This product consist of two books and maps in a slip case (or a slew of PDFs if you purchase it that way). The books are The Adventurer's Book and The Loremaster's Book, and the maps come in Adventurer's and Loremaster's versions as well.

We'll begin with The Adventurer's Book, which opens with an Introduction that covers the usual explanation of what a role-playing game is before talking about the setting of Middle-Earth as depicted in The Hobbit and The Lord of The Rings and assorted other material by J.R.R. Tolkien. Even the what is role-playing bit is interesting, as it takes the standpoint of common knowledge of video games and explaining that role-playing is a bit like that, but without the computer! We then find out that the game is set specifically in the time between The Hobbit and The Lord of the Rings, a period of some seventy years, and starts off in the Wilderland - this being the lands extending from the Misty Mountains as far as the Running River. A lot of this area is covered by Mirkwood and there are plenty of monsters and other perils to contend with, ideal for adventuring. There's plenty of background here, worth reading however familiar you are with the novels as it extends on that material to bring the wider setting to life.

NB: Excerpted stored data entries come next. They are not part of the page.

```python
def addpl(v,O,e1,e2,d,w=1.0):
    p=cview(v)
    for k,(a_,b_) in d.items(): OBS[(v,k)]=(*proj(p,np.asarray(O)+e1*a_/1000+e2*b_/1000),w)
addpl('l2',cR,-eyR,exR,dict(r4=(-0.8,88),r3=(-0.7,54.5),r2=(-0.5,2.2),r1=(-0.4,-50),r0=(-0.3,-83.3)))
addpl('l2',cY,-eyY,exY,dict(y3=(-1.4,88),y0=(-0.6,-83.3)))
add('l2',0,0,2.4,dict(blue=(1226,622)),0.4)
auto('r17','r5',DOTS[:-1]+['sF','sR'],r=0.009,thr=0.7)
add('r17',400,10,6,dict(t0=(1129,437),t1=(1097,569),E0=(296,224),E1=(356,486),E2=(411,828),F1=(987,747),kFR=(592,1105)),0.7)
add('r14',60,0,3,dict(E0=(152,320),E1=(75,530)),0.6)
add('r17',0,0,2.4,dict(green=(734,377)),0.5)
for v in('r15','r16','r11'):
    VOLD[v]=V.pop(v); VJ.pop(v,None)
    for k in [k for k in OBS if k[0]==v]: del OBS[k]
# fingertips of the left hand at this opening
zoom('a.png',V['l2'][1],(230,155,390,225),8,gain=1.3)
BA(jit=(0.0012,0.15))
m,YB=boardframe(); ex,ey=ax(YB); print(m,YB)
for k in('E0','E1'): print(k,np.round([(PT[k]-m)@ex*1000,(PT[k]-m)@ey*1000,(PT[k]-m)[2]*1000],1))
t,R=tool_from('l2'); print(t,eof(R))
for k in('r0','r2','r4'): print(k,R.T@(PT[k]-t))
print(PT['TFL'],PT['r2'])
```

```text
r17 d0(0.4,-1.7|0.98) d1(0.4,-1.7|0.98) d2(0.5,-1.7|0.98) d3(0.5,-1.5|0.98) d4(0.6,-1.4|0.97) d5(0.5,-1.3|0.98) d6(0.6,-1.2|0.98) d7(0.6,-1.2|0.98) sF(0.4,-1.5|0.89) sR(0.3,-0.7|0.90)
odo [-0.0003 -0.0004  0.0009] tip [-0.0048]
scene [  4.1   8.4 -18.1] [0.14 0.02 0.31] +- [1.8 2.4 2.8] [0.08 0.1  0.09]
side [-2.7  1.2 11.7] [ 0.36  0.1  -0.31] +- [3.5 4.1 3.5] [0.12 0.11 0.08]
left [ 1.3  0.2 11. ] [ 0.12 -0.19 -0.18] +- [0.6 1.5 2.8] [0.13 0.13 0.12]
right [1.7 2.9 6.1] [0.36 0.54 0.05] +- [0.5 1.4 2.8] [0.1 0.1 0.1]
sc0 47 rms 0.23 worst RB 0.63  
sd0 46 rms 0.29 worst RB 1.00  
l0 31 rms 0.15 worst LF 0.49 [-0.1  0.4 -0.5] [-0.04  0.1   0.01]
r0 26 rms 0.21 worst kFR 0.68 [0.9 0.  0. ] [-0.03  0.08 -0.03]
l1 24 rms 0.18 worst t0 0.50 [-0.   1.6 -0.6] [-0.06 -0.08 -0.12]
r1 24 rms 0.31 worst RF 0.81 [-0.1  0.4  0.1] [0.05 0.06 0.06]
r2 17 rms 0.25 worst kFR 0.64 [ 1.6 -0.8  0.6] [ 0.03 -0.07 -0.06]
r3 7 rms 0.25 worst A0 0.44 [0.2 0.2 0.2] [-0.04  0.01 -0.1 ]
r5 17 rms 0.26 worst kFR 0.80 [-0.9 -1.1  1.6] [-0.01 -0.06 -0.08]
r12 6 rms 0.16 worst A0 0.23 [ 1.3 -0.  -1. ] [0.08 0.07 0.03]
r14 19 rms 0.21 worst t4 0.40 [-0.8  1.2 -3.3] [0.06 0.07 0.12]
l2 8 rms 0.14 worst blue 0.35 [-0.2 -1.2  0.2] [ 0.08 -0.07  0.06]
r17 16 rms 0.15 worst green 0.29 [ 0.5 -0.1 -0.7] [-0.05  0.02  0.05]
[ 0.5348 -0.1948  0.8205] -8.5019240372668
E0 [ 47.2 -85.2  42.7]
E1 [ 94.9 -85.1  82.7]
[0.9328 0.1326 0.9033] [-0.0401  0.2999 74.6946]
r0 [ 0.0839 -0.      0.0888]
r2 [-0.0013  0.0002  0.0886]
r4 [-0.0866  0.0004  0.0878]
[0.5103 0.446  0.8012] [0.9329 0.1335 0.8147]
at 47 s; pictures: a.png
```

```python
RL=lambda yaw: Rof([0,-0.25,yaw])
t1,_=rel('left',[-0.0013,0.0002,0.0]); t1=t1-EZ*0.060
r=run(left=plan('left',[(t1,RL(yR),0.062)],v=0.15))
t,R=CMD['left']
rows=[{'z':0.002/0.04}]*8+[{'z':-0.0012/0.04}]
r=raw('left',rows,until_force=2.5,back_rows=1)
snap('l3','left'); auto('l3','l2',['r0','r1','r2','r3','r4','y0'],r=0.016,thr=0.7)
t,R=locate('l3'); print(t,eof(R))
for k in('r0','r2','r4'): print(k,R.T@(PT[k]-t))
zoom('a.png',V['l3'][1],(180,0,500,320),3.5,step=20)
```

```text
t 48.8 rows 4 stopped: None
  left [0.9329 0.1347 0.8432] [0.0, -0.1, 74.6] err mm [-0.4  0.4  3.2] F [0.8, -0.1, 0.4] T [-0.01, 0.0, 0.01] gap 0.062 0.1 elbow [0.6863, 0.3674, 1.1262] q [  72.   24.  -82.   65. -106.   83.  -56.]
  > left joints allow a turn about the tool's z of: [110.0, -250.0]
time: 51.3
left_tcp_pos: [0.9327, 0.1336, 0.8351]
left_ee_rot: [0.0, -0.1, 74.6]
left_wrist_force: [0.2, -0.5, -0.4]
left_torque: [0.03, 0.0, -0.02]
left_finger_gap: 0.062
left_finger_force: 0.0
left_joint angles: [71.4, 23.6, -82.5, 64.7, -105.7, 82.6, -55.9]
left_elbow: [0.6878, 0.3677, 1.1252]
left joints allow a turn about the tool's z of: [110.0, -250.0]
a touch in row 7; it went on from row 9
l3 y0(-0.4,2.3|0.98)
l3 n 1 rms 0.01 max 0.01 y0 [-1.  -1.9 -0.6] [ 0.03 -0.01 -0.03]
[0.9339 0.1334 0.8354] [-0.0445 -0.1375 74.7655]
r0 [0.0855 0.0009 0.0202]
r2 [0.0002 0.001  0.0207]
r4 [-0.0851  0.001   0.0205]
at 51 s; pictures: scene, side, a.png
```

We then move on to a section called How to Play. In a way this extends the material that describes what role-playing is, as it covers the concept of player-characters as adventurers roaming the land. As you'll have guessed, in this game the Game Master (GM) is called a Loremaster, and his role is also explained. Now it gets interesting. To promote interaction, each adventure is made up of two parts: the Adventuring Phase (the main part) and the Fellowship Phase. The Adventuring Phase is like any adventure, the Loremaster sets the scene and the characters react, but in the Fellowship Phase the characters take the lead, describing what they do after the adventure. In many games, after an adventure you sort out experience points, level up and so on, this is just a means to make it an explicit part of the game rather than stopping play to 'book keep'. You may do this already, but it provides a measured structure for such activities.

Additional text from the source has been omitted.